We implement a novel method to detect systemically important financial institutions in a network. The method consists in a simple model of distress and losses redistribution derived from the interaction of banks' balance-sheets through bilateral exposures. The algorithm goes beyond the traditional default-cascade mechanism, according to which contagion propagates only through banks that actually default. We argue that even in the absence of other defaults, distressed-but-non-defaulting institutions transmit the contagion through channels other than solvency: weakness in their balance sheet reduces the value of their liabilities, thereby negatively affecting their interbank lenders even before a credit event occurs.

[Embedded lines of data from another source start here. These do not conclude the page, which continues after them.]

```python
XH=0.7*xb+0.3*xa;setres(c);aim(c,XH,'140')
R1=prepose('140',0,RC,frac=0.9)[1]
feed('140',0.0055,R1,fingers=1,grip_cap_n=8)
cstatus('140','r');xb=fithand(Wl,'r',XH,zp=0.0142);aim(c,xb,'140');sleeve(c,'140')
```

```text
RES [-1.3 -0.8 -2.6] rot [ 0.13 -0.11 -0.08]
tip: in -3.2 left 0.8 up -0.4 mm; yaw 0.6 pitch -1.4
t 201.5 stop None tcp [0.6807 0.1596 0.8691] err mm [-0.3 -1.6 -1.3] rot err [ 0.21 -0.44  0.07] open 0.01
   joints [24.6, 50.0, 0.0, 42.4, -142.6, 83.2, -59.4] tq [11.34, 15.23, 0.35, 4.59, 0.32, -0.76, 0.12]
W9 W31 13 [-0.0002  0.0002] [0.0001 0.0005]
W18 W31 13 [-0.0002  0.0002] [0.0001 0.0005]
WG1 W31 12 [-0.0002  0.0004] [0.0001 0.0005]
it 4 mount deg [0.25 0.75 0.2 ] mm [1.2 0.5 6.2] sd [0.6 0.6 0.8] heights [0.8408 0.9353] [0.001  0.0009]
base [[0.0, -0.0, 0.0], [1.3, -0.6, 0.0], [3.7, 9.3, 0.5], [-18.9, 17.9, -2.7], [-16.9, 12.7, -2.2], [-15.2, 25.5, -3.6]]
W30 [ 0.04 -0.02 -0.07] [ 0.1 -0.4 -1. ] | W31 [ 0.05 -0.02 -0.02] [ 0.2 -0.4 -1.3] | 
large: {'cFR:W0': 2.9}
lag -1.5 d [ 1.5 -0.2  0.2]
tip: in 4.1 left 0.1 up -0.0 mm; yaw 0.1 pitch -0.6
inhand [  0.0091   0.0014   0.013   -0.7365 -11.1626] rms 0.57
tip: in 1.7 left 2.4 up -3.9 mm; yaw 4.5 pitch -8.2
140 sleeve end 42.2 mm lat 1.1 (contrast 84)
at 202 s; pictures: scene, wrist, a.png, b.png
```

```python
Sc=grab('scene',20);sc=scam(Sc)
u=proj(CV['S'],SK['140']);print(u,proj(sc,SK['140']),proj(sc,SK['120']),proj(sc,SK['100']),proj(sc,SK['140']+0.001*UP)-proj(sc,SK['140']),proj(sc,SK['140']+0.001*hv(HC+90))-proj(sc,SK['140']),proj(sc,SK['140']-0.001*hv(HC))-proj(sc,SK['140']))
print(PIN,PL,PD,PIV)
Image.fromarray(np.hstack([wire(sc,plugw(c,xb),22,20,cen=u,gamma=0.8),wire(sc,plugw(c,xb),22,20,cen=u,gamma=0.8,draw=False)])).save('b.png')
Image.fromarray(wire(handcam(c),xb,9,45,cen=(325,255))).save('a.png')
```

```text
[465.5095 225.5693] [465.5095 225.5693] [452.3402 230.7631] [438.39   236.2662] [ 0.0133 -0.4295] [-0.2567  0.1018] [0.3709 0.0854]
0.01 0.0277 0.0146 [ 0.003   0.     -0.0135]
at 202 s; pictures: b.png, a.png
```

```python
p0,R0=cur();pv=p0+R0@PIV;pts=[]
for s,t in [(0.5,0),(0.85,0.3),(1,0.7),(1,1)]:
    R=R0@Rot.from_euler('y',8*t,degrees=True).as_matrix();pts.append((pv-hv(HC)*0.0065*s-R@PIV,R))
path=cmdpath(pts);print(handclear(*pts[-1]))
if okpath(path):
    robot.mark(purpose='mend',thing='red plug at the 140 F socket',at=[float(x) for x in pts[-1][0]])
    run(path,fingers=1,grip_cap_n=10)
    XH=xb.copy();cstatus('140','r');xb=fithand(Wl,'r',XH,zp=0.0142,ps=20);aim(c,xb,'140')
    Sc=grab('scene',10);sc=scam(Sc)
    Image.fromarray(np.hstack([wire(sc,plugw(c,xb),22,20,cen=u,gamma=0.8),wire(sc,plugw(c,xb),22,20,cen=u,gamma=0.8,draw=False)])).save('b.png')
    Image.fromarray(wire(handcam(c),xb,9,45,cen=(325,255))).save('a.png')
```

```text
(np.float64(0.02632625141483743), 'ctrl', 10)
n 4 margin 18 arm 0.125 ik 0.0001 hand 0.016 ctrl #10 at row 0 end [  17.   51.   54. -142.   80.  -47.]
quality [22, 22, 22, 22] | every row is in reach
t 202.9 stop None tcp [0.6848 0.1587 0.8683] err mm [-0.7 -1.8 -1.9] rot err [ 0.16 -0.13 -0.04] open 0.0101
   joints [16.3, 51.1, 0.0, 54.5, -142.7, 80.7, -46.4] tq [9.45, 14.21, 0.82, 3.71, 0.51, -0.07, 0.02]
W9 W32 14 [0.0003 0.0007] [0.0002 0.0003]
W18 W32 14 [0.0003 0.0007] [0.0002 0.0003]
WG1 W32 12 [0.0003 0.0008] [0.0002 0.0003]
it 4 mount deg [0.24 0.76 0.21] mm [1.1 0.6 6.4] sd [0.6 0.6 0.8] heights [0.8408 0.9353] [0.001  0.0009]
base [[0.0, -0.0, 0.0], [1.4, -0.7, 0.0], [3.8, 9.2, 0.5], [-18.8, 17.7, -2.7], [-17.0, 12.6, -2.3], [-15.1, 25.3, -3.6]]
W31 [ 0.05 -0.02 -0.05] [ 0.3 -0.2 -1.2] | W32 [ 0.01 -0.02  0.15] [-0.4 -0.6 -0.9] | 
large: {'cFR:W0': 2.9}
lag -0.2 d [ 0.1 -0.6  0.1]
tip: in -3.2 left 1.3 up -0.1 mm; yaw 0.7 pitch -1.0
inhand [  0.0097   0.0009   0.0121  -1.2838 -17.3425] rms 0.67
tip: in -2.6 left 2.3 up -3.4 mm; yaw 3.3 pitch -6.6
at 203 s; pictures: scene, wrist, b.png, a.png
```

In this paper, we apply the methodology to a unique dataset covering bilateral exposures among all Italian banks in the period 2008-2012. We find that the systemic impact of individual banks has decreased over time since 2008. The result can be traced back to decreasing volumes in the interbank market and to an intense recapitalization process. We show that the marginal effect of a bank's capital on its contribution to systemic risk in the network is considerably larger when interconnectedness is high (good times): this finding supports the regulatory work on counter-cyclical (macroprudential) capital buffers.

Suggested Citation

  • di Iasio, Giovanni & Battiston, Stefano & Infante, Luigi & Pierobon, Federico, 2013. "Capital and Contagion in Financial Networks," MPRA Paper 52141, University Library of Munich, Germany.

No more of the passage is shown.